Rafael Marques é outro ponto de questionamento. Na verdade, o que incomoda é o fato de ele ser um atacante e ainda não ter marcado nenhum gol. Porém, não podemos esquecer que, contra o Flamengo, Rafael Marques teve uma boa atuação, inclusive dando passes para armar contra-ataques. Contudo, um jogador que atuou por dez anos fora do Brasil, nem sempre tem uma adaptação tão rápida. Oswaldo conhece o potencial desse jogador acompanhando-o enquanto ele atuava no Japão. E Oswaldo não seria burro para insistir com um jogador sem qualidade nenhuma, que só iria prejudicá-lo.
Outra coisa importante é que um time não se forma da noite para o dia. Temos visto exemplos de times que se tornaram vencedores após um período de trabalho, com o técnico tendo tempo para implantar seu esquema de jogo. Basta lembrarmos do técnico Tite, do Corinthians. Quando o time foi eliminado da pré-Libertadores, grande parte da torcida corintiana pediu a demissão de Tite. A diretoria do Corinthians, indo contra a vontade de boa parte de seus torcedores, decidiu manter o técnico para que ele desse continuidade ao trabalho. Resultado: o Corinthians foi campeão Brasileiro, campeão da Libertadores e campeão Mundial.
Se analisarmos o passado recente do Botafogo, veremos um time que entrava no Brasileiro brigando apenas para não cair. Nos últimos anos, a equipe tem ficado sempre entre os dez primeiros, tem brigado por vaga na Libertadores e, até mesmo, pelo título. A diretoria, este ano, contratou jogadores para que o time tenha reservas para todas as posições (ano passado só tínhamos três zagueiros e um lateral para cada lado). Além da qualidade, o time tem investido em quantidade para ter um elenco completo, sem necessidade de improvisações. O resto (ou seja, títulos) só virá com trabalho.
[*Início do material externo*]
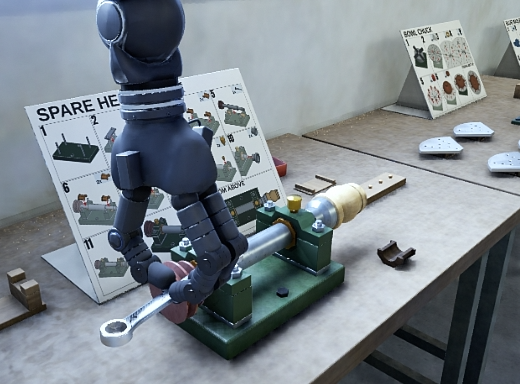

É difícil, mas a torcida deve ter paciência e apoiar o time (coisa que, convenhamos, ela não tem feito). A torcida do Botafogo, geralmente, só comparece quando o time chega à final (vimos isso no jogo contra o Vasco), mas não apoia o time, durante as competições, para que ele consiga chegar lá. E, se observarmos o que vem acontecendo nos últimos anos, veremos que todos os times que se tornaram vencedores só conseguiram isso porque tiveram o apoio de suas respectivas torcidas.
Acho que Oswaldo merece uma chance de mostrar seu trabalho, trabalhando sem as costumeiras pressões dos últimos tempos. O time não irá colecionar títulos da noite para o dia. Porém, se um trabalho não for iniciado agora, continuaremos a amargar um jejum de títulos e uma falta de projeção no cenário nacional. O time tem tudo para dar certo, mas, para que isso ocorra, é preciso trabalho, tranquilidade e apoio da torcida.
A Taça Guanabara poderá ser o primeiro de vários títulos nos próximos anos.